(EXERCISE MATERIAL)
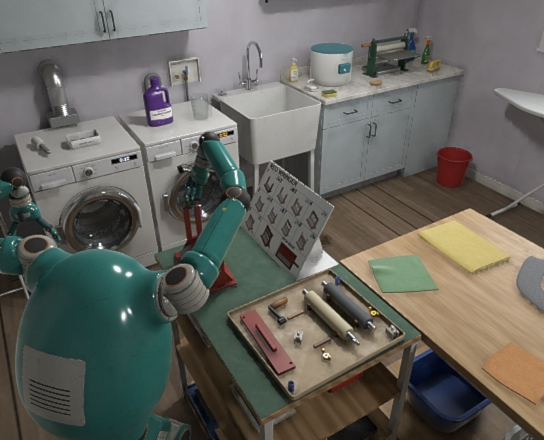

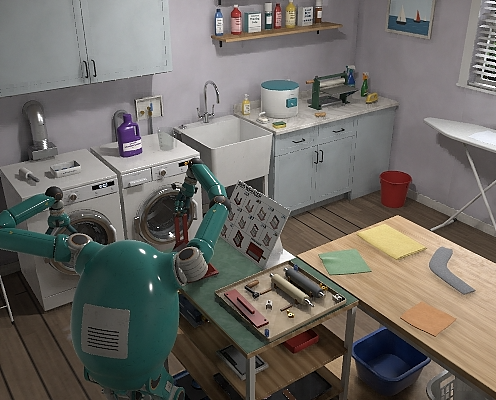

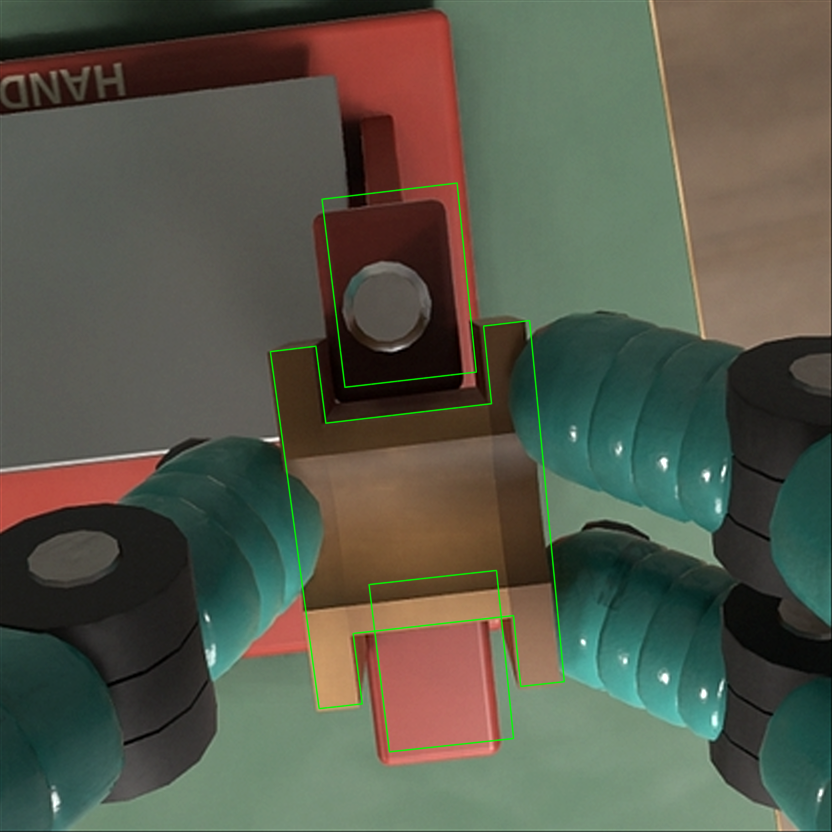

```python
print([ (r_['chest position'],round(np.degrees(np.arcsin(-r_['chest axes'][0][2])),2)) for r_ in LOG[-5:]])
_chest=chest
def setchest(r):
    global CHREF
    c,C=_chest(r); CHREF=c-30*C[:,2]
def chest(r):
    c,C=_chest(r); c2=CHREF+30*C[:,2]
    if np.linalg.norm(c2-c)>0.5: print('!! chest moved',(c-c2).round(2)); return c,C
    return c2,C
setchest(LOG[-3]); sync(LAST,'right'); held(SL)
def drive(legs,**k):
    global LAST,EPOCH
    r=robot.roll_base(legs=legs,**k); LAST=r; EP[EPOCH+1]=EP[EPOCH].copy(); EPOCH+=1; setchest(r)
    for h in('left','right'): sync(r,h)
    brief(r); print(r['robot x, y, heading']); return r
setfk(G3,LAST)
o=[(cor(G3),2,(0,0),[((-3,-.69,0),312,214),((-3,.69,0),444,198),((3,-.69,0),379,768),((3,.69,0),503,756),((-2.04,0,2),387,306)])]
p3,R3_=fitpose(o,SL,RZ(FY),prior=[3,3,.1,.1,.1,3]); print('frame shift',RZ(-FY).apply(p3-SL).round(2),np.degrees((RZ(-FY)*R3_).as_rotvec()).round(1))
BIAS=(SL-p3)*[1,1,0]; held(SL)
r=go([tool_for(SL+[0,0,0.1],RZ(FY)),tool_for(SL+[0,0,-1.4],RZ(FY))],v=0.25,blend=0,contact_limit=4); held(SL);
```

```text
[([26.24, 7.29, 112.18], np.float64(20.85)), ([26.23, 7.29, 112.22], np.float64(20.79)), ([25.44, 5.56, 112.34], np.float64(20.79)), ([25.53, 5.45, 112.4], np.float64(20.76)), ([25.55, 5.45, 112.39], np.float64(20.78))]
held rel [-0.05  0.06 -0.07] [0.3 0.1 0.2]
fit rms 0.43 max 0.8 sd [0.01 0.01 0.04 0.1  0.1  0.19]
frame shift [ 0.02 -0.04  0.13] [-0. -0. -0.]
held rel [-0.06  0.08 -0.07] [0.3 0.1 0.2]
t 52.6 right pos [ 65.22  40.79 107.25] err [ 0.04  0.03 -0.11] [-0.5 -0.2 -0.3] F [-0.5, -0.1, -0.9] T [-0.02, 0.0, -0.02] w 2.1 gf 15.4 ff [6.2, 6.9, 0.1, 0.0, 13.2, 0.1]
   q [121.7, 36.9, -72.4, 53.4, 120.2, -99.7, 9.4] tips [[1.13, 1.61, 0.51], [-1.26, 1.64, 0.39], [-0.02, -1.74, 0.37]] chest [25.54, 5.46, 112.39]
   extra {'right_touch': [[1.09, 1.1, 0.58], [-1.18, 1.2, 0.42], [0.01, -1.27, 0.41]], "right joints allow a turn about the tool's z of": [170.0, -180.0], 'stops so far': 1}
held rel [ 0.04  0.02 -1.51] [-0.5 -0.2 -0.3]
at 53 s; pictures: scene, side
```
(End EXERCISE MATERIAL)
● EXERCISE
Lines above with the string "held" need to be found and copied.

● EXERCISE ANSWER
setchest(LOG[-3]); sync(LAST,'right'); held(SL)
BIAS=(SL-p3)*[1,1,0]; held(SL)
r=go([tool_for(SL+[0,0,0.1],RZ(FY)),tool_for(SL+[0,0,-1.4],RZ(FY))],v=0.25,blend=0,contact_limit=4); held(SL);
held rel [-0.05  0.06 -0.07] [0.3 0.1 0.2]
held rel [-0.06  0.08 -0.07] [0.3 0.1 0.2]
held rel [ 0.04  0.02 -1.51] [-0.5 -0.2 -0.3]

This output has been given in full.